Romina se levantó limpiándose los ojos.
—Madre, no quiero casarme con ese hombre. Yo amo a Hugo.
—Hija… no lo amas. Te gusta. Eso es enamoramiento, pero no es amor.
—¿Cómo diferente, madre?
—El enamoramiento es que te guste alguien; te sientes contenta, un poco nerviosa, sientes mariposas en el estómago. Quieres verlo todos los días, sueñas con esa persona, la ves como lo más grande del mundo, como un ser perfecto.
—Eso es lo que siento por Hugo, madre. ¿Y el amor cómo es?
—El amor es diferente, hija. No siempre estarás contenta cuando veas a esa persona; a veces te pondrás nerviosa, enojada. No sentirás mariposas en el estómago. Querrás no verlo a veces… incluso desearás no verlo nunca. No lo verás como lo más grande del mundo, sino como el tonto más grande… un ser imperfecto. Pero habrá algo que te una a él, una fuerza que no podrás ver. Verás sus defectos, algunos te molestarán… pero aun así convivirás con ellos.

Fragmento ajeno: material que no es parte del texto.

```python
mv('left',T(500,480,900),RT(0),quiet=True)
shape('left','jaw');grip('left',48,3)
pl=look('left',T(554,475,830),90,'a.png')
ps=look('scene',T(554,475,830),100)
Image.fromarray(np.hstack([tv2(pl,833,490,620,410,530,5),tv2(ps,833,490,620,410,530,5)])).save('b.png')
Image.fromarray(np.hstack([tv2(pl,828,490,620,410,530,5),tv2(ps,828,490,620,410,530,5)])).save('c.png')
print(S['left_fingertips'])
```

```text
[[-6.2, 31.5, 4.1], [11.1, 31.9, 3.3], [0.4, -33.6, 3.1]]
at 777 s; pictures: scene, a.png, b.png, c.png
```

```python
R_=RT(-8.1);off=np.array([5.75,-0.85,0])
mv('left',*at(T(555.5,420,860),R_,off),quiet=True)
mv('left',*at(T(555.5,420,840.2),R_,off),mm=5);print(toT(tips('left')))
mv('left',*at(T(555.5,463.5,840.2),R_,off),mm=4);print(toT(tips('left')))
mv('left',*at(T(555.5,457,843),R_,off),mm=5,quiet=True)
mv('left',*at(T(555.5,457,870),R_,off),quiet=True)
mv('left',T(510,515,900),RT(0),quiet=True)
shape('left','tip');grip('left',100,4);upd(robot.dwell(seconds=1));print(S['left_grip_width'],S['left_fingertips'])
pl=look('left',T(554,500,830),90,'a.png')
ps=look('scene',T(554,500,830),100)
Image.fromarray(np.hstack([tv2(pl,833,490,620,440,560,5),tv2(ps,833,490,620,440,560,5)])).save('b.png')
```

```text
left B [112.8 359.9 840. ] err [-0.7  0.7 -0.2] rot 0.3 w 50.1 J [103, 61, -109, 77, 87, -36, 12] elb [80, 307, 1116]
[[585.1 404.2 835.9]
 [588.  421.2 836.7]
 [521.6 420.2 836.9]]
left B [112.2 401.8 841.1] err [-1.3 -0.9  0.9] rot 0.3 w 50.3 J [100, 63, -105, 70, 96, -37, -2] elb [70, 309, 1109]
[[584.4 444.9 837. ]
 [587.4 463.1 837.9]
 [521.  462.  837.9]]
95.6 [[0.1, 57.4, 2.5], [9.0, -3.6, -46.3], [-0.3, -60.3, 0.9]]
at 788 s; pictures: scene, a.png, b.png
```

—¿Crees que yo llegue a sentir eso por Alexander…?
—No lo sabrás si no lo intentas.
—¿Tú sientes eso por mi padre?
La condesa sonrió.
—Sí, querida. Al principio pensé en huir. No quería estar casada con tu padre. Una noche hice una pequeña maleta y pensaba irme lejos, donde nadie me conociera… pero las cosas salieron mal y me quedé.
—¿En serio, madre?
—Sí, cariño.
—¿Y qué pasó?
—Bueno… durante mucho tiempo seguí pensando en escapar. Pero siempre encontraba una excusa para no hacerlo. Y cada día me acercaba más a tu padre… luego llegaron ustedes.
—¿Y padre lo sabía?
—Sí. Él tampoco me quería, y por eso se hacía de la vista gorda. Pero poco a poco buscaba excusas para retenerme a su lado. Y aquí estamos, años después. Cariño… date una oportunidad con Alexander.
—¿Y si no soy feliz? Madre, ¿y si nunca lo amo? ¿Y si no soy feliz?
—De alguna forma u otra, las mujeres en esta sociedad somos infelices. Aunque te cases enamorada, la diferencia está en dónde eres infeliz. Y créeme… es mucho mejor llorar en una gran mansión, con empleados y comida, que hacerlo en una pequeña casa, sola, buscando migajas para calmar el hambre.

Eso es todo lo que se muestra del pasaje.